Preciso de anjos

É preciso transparecer. Reluzir é também, antes de mais nada, ser leal e honesto com as coisas do tempo. E as situações percebem quando se é transparente, pois elas mesmas tornam-se transparentes. São benevolências que praticam honestidades e se transparecem. E são. Por isso mesmo e por todas as atitudes transparentes, há pessoas que são verdadeiros anjos: exalam luz, confortam-se com as suas claridades reais, são orvalhadas e, gota a gota, enchem-se de uma bondade ulterior, cheia de água limpa.

Pessoas anjificadas são as que são honestas com um mundo delas, que se abre só para elas, mas que revigora os outros mundos perpendiculares. Eu queria conhecer pessoas-anjos: veria uma plenitude talvez disfarçada de gente e fragmentada de laços humanos, mas plenitude. Anjos são plenitude. Eu queria ser anjo: transparecer na melhor medida das coisas, na maior medida da beleza, da compreensão do que não é palpável, aceitável facilmente. Por que não ser anjo? Teria que comer muito arroz com feijão, ternura e acalanto?

Não me proíbam de achar. Quero achar. Acho que ser anjo é difícil apenas por existir. Acho que, só para começar, é difícil existir-se como anjo, e viver como tal é algo mais do que virtude. E tudo desemboca na própria virtude de ser anjo. Sabe brincar com fantasia e explicá-la? Qualquer tentativa recai na própria fantasia e acaba sendo mais um ato fantasioso.

Preciso de anjos. Que entrem pela minha porta, pela minha cabeça, pelo meu delírio, pelo meu texto, pelas minhas desculpas. Preciso. Aliás, quero ser. Mas não quero ser vendida em revistas, com o meu número e dia de sorte. Não quero ser pré-moldada e nem quero pré-moldados perto de mim. Quero anjos de primeira, mas no sentido humano, aqueles que se alimentam de gratitude, de uma eternidade virginal. Bebem pureza. É possível um anjo celestial na Terra? Seria um compartilhamento de luz. Com isso, eu poderia estar e ficar transparente, pelo menos (inicialmente). Eu me veria repleta de espelhos bons e saudáveis.

O problema está aí. Anjos e pessoas-anjos, anjas, não batem à porta, não dizem alô, não esbarram em nós espontaneamente. O amém delas é silencioso e só se pode decifrá-lo quando se permite um mínimo de delicadeza. Talvez essa delicadeza faça parte de ser anjo e do mundo anjo. Podem florescer elementos e palavras que sirvam para nos alertar que a nossa coragem depende de tudo isso.
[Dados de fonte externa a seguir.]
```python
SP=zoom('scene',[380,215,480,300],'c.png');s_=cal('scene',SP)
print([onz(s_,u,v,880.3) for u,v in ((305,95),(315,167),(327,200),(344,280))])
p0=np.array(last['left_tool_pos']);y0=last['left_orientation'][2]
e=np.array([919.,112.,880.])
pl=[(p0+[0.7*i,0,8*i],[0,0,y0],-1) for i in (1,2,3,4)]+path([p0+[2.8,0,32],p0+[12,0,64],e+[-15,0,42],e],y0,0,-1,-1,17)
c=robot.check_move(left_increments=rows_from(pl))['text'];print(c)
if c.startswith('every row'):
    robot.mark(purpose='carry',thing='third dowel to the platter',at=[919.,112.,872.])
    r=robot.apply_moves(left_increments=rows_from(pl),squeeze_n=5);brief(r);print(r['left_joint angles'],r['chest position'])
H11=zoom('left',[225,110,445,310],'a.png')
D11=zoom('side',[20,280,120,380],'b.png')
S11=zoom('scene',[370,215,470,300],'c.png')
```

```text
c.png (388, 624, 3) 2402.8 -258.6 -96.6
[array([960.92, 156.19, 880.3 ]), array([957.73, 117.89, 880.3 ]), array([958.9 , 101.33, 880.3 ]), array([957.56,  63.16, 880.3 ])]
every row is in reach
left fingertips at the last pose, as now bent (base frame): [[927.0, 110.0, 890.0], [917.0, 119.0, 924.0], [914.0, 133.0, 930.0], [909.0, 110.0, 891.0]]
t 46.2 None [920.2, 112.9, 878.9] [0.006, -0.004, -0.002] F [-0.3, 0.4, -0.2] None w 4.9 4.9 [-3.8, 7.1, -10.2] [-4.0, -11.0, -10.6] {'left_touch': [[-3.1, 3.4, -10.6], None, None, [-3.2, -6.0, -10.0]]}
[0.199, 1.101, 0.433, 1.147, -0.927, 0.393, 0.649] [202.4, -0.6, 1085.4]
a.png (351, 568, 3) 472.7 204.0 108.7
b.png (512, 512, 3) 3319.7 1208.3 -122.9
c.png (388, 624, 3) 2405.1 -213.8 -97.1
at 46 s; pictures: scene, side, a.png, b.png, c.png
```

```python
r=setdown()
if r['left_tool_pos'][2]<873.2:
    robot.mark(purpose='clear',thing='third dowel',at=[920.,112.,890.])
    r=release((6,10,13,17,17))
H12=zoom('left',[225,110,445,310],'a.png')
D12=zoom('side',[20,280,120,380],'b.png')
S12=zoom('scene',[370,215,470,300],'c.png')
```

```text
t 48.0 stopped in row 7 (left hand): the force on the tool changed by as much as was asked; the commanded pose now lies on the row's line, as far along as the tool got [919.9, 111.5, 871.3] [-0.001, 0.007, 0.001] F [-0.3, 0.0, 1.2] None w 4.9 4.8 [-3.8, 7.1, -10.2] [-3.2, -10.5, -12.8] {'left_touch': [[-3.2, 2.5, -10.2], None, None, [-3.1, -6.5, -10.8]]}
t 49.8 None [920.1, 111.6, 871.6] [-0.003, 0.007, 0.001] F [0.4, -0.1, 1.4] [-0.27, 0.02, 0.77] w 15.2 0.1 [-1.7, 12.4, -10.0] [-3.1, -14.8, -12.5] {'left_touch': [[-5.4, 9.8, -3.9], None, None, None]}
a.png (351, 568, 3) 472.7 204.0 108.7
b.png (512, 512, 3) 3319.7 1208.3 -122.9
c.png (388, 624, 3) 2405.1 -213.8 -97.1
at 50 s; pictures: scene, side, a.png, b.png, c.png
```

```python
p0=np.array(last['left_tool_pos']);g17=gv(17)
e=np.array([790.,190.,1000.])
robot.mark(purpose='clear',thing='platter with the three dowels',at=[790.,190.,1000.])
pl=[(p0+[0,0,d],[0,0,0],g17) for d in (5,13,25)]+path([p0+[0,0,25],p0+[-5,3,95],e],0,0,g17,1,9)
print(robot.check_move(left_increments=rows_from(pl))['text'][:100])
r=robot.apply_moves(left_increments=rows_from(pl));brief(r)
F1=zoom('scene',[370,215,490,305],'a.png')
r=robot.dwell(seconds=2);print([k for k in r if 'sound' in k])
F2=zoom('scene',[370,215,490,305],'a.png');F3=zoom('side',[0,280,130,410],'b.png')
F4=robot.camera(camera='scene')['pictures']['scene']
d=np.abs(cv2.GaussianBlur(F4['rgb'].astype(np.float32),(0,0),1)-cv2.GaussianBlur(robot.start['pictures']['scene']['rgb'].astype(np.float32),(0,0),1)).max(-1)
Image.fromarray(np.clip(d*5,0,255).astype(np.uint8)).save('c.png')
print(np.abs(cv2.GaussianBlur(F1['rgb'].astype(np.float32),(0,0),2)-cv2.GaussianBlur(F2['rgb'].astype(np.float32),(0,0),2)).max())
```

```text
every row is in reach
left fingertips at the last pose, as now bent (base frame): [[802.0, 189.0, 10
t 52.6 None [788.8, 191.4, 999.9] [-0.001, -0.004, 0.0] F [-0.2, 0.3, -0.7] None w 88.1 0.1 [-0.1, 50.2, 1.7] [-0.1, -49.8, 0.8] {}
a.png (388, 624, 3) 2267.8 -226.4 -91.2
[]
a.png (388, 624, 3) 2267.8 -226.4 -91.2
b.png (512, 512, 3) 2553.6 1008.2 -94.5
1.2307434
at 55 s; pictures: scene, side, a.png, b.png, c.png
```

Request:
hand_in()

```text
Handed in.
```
Salvar-se é também silenciar quando necessário, tornar-se um anjo sem ser preciso morrer fisicamente. É preciso estar vivendo para ser um. E talvez seja possível ser diáfano no comer, no dormir, no trabalhar, no lembrar. Abrindo a boca sem dizer, falando sem falar, amando sem divulgar. Sendo anjo e pronto. Não sei se é simples.